Document Permitting Proselytizing Withdrawn
By Alan Cooperman
The Air Force, facing a lawsuit over alleged proselytizing, has withdrawn a document that permitted chaplains to evangelize military personnel who were not affiliated with any faith, Pentagon officials said yesterday.
The document was circulated at the Air Force Chaplain School until eight weeks ago. It was a “code of ethics” for chaplains that included the statement “I will not proselytize from other religious bodies, but I retain the right to evangelize those who are not affiliated.”
The code was written by the National Conference on Ministry to the Armed Forces (NCMAF), a private association of religious bodies that provide chaplains to the military. It was never an official directive of the Defense Department, but the fact that it was handed out at the chaplains school at Maxwell Air Force Base in Montgomery, Ala., “might have given the impression that it was Air Force policy,” said Rabbi Arnold Resnicoff, a retired Navy chaplain who is a special adviser to the secretary of the Air Force.
The Air Force distanced itself from the code of ethics after complaints by Michael L. “Mikey” Weinstein, a 1977 Air Force Academy graduate who has accused the academy’s current leaders of fostering pressure on cadets to convert to…
Last week, Weinstein filed suit in federal court in New Mexico, alleging “severe, systemic and pervasive” religious discrimination in the Air Force. Among other evidence, the suit cited a July 12 New York Times article that quoted Brig. Gen. Cecil R. Richardson, the Air Force’s deputy chief of chaplains, as saying: “We will not proselytize, but we reserve the right to evangelize the unchurched.”
Weinstein said yesterday that before filing the lawsuit, he asked senior Air Force officials to explain whether Richardson was speaking for the service.
“They say the bad guys we’re fighting, the jihadists, represent a theocratic, fascistic movement,” Weinstein said. “If the United States Air Force, probably the most technologically lethal organization ever assembled by man, has a policy of evangelizing ‘the unchurched,’ you tell me how that makes us look.”
Mary L. Walker, the Air Force’s general counsel, responded to Weinstein in an Oct. 5 letter. “There is no existing Air Force policy endorsing ‘proselytizing’ or ‘evangelizing’ ‘the unchurched.’ An earlier Chaplain Service document that might have been understood to represent such a policy statement was withdrawn from use by the Chaplain Service beginning on August 10,” she wrote.
Because of the Columbus Day holiday, Walker could not be reached to comment yesterday. An Air Force official said her letter was referring both to the NCMAF code of ethics and to a draft version of a possible Air Force code of ethics that was withdrawn at the same time.
The Air Force has new guidelines on religious tolerance that discourage public prayers on all but rare occasions. They do not ban evangelizing but say chaplains “must be as sensitive to those who do not welcome offerings of faith as they are generous in sharing their faith with those who do.”
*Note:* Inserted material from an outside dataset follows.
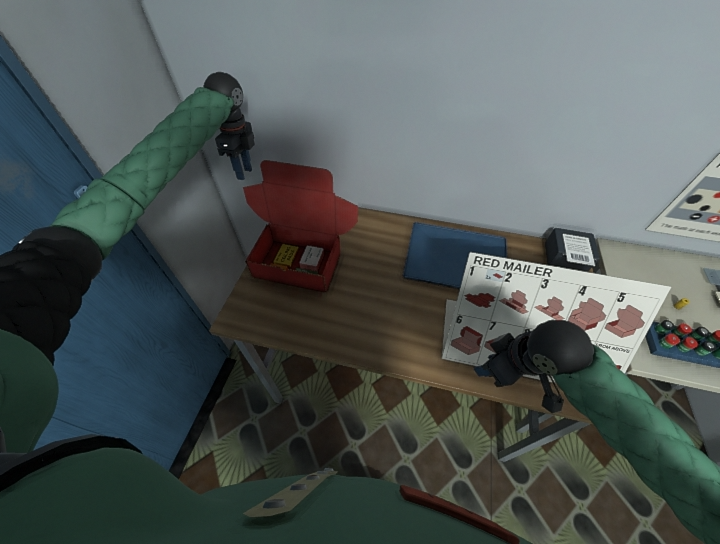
Weinstein called the guidelines insufficient, but evangelical Christian groups attacked them as overly restrictive. “Mikey Weinstein might not like it, but it is the job of an evangelical Christian chaplain to evangelize,” said Tom Minnery, vice president of public policy for the Colorado-based Focus on the Family. “It’s protected by the First Amendment’s guarantee of free exercise of religion.”
Resnicoff said the “amazing, positive thing that people are missing” about the NCMAF code of ethics is that “even the most evangelical chaplains are agreeing not to try to change the religion of a Jew, a Muslim, a Hindu — anyone who has a religious faith.”